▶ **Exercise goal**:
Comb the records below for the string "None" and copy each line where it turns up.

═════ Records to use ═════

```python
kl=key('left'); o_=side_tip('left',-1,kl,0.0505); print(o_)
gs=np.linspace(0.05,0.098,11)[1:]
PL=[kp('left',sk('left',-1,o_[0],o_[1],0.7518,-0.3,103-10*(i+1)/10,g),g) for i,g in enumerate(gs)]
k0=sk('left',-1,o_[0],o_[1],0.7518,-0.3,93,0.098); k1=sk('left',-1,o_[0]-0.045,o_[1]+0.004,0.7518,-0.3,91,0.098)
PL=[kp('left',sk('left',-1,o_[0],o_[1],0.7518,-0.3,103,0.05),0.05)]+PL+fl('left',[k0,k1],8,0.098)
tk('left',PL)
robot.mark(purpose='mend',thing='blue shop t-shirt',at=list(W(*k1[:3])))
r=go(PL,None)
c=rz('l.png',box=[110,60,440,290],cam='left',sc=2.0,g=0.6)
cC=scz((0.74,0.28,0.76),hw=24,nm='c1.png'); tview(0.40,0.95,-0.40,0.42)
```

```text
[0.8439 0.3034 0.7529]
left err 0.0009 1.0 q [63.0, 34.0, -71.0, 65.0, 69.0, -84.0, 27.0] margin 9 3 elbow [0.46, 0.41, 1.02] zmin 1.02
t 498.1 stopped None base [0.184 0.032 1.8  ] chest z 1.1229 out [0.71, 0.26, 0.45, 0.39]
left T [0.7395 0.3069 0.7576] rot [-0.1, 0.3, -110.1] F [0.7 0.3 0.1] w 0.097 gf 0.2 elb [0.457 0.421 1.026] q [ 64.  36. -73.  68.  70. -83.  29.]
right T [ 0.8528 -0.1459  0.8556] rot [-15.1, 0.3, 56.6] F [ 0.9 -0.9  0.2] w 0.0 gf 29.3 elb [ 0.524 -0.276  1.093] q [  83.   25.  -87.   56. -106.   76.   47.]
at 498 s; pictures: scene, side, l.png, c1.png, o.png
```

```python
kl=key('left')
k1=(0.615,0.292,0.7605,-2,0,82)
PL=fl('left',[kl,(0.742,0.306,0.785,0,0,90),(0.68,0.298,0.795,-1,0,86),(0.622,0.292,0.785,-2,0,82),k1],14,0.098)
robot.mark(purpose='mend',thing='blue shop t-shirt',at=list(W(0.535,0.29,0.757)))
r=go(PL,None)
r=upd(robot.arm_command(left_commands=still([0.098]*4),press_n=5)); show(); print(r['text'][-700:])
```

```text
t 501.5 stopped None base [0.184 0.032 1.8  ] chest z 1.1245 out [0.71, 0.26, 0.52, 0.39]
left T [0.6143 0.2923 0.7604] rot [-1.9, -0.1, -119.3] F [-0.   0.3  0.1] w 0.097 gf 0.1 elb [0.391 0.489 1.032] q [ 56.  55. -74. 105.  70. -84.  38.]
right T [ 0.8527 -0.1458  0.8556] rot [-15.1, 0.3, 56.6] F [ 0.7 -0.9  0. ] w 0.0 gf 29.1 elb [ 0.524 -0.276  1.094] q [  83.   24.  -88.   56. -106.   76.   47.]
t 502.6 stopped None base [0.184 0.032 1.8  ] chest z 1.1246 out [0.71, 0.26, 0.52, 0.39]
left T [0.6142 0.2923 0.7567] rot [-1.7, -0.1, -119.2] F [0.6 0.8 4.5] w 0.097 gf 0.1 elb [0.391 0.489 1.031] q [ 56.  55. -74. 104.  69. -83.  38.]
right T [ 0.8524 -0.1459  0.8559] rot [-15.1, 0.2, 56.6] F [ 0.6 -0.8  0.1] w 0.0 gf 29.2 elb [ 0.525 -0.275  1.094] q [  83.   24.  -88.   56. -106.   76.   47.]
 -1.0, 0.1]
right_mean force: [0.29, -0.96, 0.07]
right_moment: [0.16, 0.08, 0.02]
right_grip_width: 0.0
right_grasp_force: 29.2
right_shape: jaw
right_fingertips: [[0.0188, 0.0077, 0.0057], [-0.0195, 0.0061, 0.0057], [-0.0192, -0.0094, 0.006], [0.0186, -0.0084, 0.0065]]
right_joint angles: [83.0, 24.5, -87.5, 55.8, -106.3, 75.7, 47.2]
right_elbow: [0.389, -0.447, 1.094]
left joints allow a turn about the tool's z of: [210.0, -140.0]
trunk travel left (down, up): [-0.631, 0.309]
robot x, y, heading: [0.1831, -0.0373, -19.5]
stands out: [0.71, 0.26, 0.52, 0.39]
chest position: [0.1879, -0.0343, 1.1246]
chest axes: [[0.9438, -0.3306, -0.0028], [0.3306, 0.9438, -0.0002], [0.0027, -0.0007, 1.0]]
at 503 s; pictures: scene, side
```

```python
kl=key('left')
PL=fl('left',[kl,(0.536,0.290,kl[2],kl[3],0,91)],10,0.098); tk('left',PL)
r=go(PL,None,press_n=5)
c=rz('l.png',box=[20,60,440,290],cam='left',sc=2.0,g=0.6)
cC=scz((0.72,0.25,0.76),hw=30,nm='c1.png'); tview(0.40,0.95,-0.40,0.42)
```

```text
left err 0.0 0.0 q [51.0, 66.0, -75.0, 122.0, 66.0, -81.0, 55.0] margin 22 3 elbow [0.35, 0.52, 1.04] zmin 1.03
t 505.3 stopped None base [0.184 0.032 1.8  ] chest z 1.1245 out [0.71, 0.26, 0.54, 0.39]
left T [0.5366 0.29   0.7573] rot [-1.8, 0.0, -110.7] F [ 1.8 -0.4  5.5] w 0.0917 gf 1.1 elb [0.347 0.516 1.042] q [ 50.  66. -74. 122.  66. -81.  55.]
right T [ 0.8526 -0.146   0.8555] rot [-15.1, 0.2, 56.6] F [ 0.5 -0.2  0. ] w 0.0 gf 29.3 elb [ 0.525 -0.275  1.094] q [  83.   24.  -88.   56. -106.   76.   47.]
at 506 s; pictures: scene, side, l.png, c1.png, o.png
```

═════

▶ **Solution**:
r=go(PL,None)
t 498.1 stopped None base [0.184 0.032 1.8  ] chest z 1.1229 out [0.71, 0.26, 0.45, 0.39]
r=go(PL,None)
t 501.5 stopped None base [0.184 0.032 1.8  ] chest z 1.1245 out [0.71, 0.26, 0.52, 0.39]
t 502.6 stopped None base [0.184 0.032 1.8  ] chest z 1.1246 out [0.71, 0.26, 0.52, 0.39]
r=go(PL,None,press_n=5)
t 505.3 stopped None base [0.184 0.032 1.8  ] chest z 1.1245 out [0.71, 0.26, 0.54, 0.39]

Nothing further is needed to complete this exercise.